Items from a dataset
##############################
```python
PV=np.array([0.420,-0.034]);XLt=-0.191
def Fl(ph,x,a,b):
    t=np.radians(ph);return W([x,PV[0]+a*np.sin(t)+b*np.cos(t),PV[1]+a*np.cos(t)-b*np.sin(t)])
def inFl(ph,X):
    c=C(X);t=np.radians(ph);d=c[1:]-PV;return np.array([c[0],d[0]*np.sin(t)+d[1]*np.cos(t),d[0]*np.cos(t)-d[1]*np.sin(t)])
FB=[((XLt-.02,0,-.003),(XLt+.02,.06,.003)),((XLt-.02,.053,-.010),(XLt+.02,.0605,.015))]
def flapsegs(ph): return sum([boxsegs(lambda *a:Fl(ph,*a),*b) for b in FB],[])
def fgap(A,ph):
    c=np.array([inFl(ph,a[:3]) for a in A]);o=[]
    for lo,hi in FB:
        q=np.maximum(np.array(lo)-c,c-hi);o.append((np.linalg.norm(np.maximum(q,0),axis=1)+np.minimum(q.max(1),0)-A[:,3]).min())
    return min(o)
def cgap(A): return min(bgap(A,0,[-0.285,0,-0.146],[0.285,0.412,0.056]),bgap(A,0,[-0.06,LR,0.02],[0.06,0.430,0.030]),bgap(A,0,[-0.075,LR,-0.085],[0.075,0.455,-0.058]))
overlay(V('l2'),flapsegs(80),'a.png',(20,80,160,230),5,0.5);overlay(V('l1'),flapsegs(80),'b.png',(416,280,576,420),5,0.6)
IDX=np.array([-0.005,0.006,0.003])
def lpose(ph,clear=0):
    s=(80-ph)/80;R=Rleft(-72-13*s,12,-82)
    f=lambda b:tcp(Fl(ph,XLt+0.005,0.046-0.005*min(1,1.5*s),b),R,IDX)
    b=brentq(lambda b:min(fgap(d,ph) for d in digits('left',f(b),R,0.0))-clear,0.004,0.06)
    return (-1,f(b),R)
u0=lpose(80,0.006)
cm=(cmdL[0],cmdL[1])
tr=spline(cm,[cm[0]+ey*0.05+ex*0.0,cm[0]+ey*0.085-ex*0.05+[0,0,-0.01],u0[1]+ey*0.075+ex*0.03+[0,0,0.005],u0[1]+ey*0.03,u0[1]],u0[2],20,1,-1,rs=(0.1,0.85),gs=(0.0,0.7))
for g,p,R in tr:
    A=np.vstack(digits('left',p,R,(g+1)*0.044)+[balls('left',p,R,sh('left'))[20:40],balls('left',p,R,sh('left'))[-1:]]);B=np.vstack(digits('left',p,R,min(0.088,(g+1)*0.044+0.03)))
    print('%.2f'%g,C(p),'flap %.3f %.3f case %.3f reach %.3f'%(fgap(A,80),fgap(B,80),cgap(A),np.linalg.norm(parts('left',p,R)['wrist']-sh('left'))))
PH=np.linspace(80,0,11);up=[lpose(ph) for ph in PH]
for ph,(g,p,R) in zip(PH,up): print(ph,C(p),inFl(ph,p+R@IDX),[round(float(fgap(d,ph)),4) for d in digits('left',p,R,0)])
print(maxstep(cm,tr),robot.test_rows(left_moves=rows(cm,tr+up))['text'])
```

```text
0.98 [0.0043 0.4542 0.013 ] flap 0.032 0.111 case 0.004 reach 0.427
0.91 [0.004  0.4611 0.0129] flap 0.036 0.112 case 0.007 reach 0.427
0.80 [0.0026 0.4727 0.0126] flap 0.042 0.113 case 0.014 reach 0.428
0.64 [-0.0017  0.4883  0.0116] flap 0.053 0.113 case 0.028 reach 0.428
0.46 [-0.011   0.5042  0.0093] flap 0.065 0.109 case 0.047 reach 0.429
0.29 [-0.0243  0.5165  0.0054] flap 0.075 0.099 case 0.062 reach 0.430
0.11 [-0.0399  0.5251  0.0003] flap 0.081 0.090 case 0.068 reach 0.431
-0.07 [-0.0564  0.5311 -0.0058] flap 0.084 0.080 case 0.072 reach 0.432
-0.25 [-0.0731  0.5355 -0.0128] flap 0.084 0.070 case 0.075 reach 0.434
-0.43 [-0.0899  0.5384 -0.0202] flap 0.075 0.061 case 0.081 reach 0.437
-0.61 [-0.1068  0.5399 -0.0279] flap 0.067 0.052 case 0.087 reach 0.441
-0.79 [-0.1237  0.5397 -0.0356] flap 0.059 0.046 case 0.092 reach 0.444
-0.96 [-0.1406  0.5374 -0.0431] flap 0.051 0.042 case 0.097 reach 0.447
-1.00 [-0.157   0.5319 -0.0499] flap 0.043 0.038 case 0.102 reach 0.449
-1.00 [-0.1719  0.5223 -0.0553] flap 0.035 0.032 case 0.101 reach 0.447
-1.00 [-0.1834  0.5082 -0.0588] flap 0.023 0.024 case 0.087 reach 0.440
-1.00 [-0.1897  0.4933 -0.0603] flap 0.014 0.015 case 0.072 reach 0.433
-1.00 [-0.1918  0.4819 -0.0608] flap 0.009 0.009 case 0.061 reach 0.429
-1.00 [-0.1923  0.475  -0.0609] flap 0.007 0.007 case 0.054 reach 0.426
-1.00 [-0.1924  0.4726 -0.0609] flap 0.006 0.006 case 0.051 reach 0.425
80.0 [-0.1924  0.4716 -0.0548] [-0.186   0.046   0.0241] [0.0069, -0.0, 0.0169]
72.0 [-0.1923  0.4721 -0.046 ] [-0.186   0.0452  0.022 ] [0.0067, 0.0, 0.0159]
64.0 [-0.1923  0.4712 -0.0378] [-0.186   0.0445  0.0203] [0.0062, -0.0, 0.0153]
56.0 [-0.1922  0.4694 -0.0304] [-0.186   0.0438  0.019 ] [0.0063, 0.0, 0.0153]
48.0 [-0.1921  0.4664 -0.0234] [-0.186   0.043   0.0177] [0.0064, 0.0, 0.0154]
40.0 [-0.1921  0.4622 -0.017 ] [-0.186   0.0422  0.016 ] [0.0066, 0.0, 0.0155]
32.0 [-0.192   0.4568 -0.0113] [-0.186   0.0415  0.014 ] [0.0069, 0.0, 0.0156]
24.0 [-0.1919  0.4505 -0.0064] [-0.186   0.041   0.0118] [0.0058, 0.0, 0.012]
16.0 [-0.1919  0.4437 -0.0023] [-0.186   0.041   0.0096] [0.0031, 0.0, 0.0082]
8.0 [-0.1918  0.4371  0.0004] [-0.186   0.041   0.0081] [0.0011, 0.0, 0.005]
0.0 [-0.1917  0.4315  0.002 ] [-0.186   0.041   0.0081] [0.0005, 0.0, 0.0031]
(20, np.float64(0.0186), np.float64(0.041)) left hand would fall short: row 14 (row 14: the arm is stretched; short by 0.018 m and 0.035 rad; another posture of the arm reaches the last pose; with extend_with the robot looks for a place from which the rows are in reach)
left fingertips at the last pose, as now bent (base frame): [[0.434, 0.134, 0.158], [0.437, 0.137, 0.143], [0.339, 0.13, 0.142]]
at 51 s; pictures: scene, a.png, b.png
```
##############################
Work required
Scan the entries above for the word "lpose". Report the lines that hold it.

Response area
def lpose(ph,clear=0):
u0=lpose(80,0.006)
PH=np.linspace(80,0,11);up=[lpose(ph) for ph in PH]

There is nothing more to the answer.